Research is being conducted in powering electric vehicles with
zinc-air batteries.


http://micro.magnet.fsu.edu/electrom...s/zincair.html
Zinc-air batteries produce electrochemical energy by using oxygen
straight from the air. Oxygen becomes the cathode reactant, and is
diffused directly into the battery. The air cathode uses an
aqueous alkaline electrolyte to catalytically promote the reaction
of oxygen, but is not depleted or transformed at discharge. The
cathode is compact, yet at the same time has an almost unlimited
capacity, and achieves high energy densities due to the additional
volume available for the zinc anode.

The advantages of a zinc-air battery include flat discharge
voltage, safety and environmental benefits, good shelf life, and
low cost. In addition, zinc-air batteries have high volumetric
energy density compared to most primary batteries. The
disadvantages of such batteries are that they rely on ambient
conditions, they dry out once exposed to outside air, they have
flooding potential, they have limited output, and their active
life is short. It is important to note that when zinc turns it
into zinc oxide it expands, and there must be adequate space
within the battery for this expansion. The main form of gas
transfer degradation is water vapor transfer.

On Aug 7, 3:39 am, Larry Dighera wrote:
Are external combustion engines as efficient as internal combustion
engines? Stirling engines are great for converting waste heat to
mechanical energy, but I'm not sure how appropriate they would be for
aircraft propulsion.

In theory, I think that stirling engines are quite well suited to
aircraft, all it needs is a source of "hot" and a source of "cold",
the cold is in abundance (stick a heatsink in the wind, higher you go,
colder it gets, more power the engine can deliver, directly the
opposite of IC), the hot could be provided with any number of
combustables (and some oxygen delivery system).

I found yesterday after writing my initial post an article about
exactly this - http://www.qrmc.com/fourpartstirling.html "Why Aviation
Needs the Stirling Engine by Darryl Phillips" from 1993/1994.

Given what was said in the article, I'm kind of surprised that nobody
has come up with a working protoype actually.

"Larry Dighera" wrote in message
...

Personally, I'd like to see an electrically powered parachute
(http://skyhighflying.com/homepage.html) design attempted.
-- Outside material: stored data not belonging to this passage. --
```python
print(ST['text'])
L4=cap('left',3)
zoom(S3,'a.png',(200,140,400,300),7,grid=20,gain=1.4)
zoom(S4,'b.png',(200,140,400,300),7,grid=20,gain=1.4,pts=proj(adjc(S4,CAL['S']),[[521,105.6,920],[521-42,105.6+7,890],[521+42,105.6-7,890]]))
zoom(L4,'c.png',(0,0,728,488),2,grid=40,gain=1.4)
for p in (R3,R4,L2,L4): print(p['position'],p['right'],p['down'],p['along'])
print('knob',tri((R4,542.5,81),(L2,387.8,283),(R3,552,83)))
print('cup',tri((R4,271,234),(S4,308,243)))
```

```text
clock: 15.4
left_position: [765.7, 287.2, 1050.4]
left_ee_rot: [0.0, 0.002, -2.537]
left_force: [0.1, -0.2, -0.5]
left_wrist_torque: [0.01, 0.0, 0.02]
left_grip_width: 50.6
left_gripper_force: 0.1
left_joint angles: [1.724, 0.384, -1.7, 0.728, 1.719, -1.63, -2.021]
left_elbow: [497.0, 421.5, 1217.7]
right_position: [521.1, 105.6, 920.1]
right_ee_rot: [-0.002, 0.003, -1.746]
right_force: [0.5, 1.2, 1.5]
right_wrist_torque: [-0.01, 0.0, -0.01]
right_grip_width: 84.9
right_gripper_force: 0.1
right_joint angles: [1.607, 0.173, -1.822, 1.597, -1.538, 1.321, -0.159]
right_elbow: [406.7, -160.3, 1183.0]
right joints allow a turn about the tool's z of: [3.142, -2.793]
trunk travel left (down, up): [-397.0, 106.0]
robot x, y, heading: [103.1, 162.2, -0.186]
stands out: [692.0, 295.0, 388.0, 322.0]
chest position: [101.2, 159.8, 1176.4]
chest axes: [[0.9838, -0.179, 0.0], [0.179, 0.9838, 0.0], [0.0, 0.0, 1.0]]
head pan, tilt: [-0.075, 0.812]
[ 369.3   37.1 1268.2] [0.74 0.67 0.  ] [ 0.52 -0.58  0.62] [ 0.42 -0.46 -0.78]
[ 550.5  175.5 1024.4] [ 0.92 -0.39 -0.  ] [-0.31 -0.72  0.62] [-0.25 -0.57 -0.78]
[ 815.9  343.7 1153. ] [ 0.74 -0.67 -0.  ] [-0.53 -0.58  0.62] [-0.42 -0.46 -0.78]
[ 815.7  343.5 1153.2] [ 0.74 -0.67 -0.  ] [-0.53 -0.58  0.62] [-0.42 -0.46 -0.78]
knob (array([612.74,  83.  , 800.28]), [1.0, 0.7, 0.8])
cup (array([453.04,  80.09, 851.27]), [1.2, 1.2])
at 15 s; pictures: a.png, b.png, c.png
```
Surly the
lighter weight would require less power. It would seem that
lithium-ion polymer batteries are a potential enabling technology.


They might be lightweight and strong, but I think they would be far too
inefficent. All the canopies I have been around have had a very poor L/D
when compared to something like a sailplane.

I always assumed they were so popular because they were so strong, portable
and quick to set-up. But I'm thinking their fuel mileage would be very poor.